In a year of uncertainty…wait, you’ve read that before. Many times before. In fact, just about every review of Canada’s real estate and housing market mentions uncertainty. Thing is, it’s true.
There is a tremendous amount of uncertainty within and around Canada’s property markets—and the fact that real estate touches so many areas of our economy means uncertainty breeds a need for measured control.
How did Canadian real estate play out in 2017? There were more government interventions, a few court decisions, a new tax regulation to adhere to, as well as a whole bunch of frothy market activity towards the end of the year (and after what looked like a market chill). Turns out, 2017 really did offer heaps of uncertainty and now, going into 2018, everyone is predicting a calmer, more balanced state.
To help you wade through what happened (and why), here is Zolo’s list of the eight hottest real estate stories of 2017.
Biggest real estate market stories of 2017
Interest rate hike
For the first time since 2010, the Bank of Canada hiked their overnight rate. The move came in July 2017, followed by a second rate hike in early September. There were no more rate hikes in 2017, but these two incremental hikes meant the overnight benchmark rate stayed at 1% and left many with the fear of additional rate hikes in 2018.
We now report all property sales
Last year was the first time Canadians (and even non-Canadians) were required to report the sale of all properties. Announced in 2016 (and starting in April 2017, for the 2016 tax year), the Canada Revenue Agency wants anyone who sold real estate (starting October 2016 onwards) to fill out form Schedule 3, Capital Gains (or Losses).
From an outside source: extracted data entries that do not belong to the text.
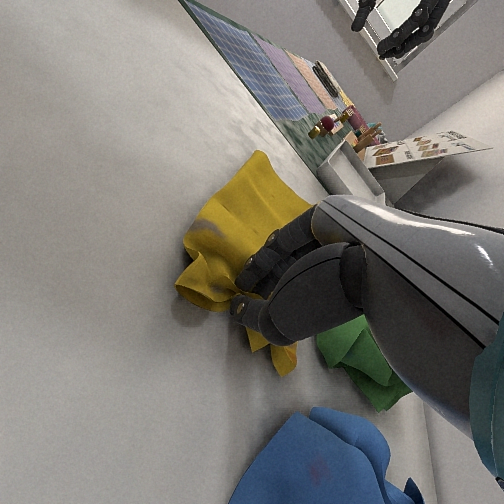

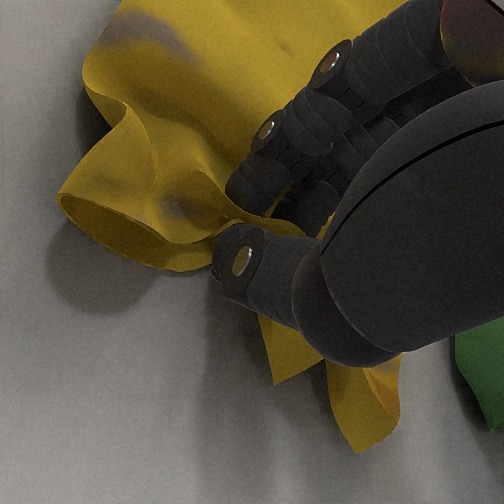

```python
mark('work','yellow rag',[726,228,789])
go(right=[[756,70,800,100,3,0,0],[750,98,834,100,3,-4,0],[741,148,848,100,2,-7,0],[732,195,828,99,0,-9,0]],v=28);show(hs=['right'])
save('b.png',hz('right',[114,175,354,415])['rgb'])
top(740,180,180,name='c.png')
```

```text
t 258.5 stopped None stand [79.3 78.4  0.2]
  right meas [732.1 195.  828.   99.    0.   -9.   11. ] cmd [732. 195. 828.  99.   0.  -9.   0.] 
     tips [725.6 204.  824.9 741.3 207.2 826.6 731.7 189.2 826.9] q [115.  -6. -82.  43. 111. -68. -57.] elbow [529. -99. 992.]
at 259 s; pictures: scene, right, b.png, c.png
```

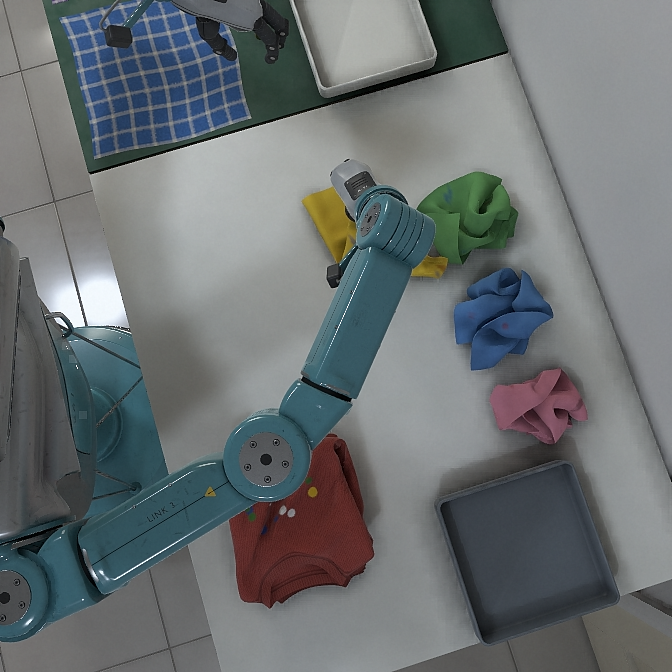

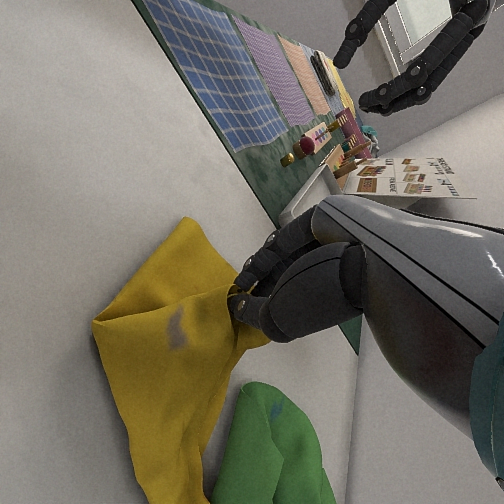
This new tax requirement doesn’t mean Canadians will miss out on their principal residence exemption, which shelters 100% of the profit earned when selling your primary residence. (If the property is used solely as a principal residence, a Canadian can fill out the Form T2091(IND), Designation of a Property as a Principal Residence.) What this new tax requirement does is allows the CRA to start tracking and monitoring the sale of properties. This will make it much easier for our nation’s taxman to find chronic house-flippers, non-residents who claim the exemption (not allowed) and anyone else trying to dodge tax owed on the sale of a property.
A mortgage stress test for all
While the latest (and last?) mortgage stress-test didn’t kick in until January 1, 2018, the announcement of the latest qualification rule certainly left its mark in 2017.
Now, all applicants for mortgages in Canada would have to qualify for a mortgage based on either the five-year benchmark rate, published by the Bank of Canada or the contractual mortgage rate plus 2%, whichever is greater. This will certainly make it much harder for some home buyers to qualify for a mortgage loan or secure good mortgage rates, perhaps this is why there was a flurry of buying activity in the months of November and December 2017.
Going into 2018, agents and analysts predict a slower buying and selling market, partly because of the mortgage stress test.
Foreign buyers pay to play
Following in the footsteps of the former B.C. Liberals, Ontario Premier Kathleen Wynne introduced a foreign-buyer tax for all properties bought in Ontario. The new 15% tax went into effect on April 21, 2017. Any homebuyer that is neither a Canadian citizen nor a permanent resident would be required to pay the tax if they bought real estate anywhere within Ontario’s Golden Horseshoe—a densely populated area that starts at Niagara Falls and extends west, wrapping around Lake Ontario, through the Hamilton area and northeast up to Toronto.) The area contains more than 68% of the province’s population. Property with more than six units is exempt from the tax.
In B.C., the former Liberal government made amendments to their hastily introduced B.C. foreign buyer’s tax, which they introduced on August 6, 2016. Under the changes, non-residents with temporary work permits could buy real estate in Metro Vancouver without having to pay the 15% foreign buyer’s tax.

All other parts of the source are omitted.